Anomaloglossus verbeeksnyderorum
- Conservation status: Least Concern (IUCN 3.1)

Scientific classification
- Kingdom: Animalia
- Phylum: Chordata
- Class: Amphibia
- Order: Anura
- Family: Aromobatidae
- Genus: Anomaloglossus
- Species: A. verbeeksnyderorum
- Binomial name: Anomaloglossus verbeeksnyderorum Barrio-Amorós and Brewer-Carias, 2008

= Anomaloglossus verbeeksnyderorum =

- Genus: Anomaloglossus
- Species: verbeeksnyderorum
- Authority: Barrio-Amorós and Brewer-Carias, 2008
- Conservation status: LC

Species of frog

Anomaloglossus verbeeksnyderorum is a species of frog in the family Aromobatidae. It is endemic to Venezuela.

==Habitat==
This diurnal frog lives in streams with granite beds that flow through primary forest. Scientists have observed this frog between 56 and 300 meters above sea level.

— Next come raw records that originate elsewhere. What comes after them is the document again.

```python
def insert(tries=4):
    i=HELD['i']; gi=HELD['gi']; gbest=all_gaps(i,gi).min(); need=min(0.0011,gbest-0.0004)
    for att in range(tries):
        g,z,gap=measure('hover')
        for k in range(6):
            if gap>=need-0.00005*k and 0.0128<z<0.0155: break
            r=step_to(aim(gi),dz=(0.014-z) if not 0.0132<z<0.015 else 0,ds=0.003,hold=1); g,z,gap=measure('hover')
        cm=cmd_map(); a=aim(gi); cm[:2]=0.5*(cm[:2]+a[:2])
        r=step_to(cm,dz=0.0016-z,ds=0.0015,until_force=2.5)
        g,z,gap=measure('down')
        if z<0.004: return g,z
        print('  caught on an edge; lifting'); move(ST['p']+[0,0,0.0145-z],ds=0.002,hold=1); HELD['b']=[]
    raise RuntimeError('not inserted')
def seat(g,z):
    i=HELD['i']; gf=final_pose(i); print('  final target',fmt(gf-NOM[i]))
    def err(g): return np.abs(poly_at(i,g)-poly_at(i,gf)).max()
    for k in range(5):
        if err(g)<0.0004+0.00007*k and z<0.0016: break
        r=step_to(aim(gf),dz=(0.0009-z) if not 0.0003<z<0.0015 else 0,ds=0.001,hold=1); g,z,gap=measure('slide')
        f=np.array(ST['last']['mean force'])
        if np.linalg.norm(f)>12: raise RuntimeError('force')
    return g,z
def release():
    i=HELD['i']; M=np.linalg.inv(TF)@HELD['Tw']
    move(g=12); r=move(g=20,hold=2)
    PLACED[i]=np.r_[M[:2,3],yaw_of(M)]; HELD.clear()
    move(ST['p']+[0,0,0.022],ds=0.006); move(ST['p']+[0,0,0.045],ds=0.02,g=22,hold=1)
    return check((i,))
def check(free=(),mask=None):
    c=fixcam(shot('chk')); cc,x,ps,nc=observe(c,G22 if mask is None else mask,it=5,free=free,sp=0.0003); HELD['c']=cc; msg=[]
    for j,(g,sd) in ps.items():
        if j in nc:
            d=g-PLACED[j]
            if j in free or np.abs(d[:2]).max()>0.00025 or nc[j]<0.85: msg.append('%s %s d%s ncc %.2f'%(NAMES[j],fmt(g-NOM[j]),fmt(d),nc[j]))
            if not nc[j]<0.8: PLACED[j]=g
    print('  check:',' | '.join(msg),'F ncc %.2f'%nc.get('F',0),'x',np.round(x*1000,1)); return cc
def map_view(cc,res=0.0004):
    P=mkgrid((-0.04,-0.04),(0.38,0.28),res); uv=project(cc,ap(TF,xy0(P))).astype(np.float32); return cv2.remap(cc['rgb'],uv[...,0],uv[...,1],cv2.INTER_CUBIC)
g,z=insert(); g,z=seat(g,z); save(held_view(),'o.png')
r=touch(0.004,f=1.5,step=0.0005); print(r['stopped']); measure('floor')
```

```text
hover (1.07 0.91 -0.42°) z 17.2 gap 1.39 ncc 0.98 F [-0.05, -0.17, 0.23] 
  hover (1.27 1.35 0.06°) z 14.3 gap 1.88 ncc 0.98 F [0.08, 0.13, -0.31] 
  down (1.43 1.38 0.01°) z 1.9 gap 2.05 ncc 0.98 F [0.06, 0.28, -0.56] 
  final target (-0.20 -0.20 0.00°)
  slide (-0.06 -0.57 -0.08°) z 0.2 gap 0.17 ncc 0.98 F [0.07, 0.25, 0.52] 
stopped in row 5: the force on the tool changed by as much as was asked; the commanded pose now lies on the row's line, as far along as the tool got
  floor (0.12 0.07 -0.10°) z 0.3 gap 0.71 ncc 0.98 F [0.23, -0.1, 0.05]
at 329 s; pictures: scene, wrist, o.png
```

Scientists believe this frog's range might overlap with several protected areas, such as Sipapo Forest Reserve and Chivapure-Cuchivero Forest Area Under Protection.

==Reproduction==
The male frogs hide in the leaf litter and call to the female frogs. Oviposition has not been observed. After the eggs hatch, the male frogs carry the tadpoles to ponds, where they develop.

==Threats==
The IUCN classifies this species as least concern of extinction. It does face some threat from pollution and habitat loss and disturbance from tourism. Aluminim and gold mining in the area also pose some threat.

==Original publication==
- Barrio-Amoros CL (2010). "A new dendrobatid frog (Anura: Dendrobatidae:Anomaloglossus) from the Orinoquian rainforest, southern Venezuela."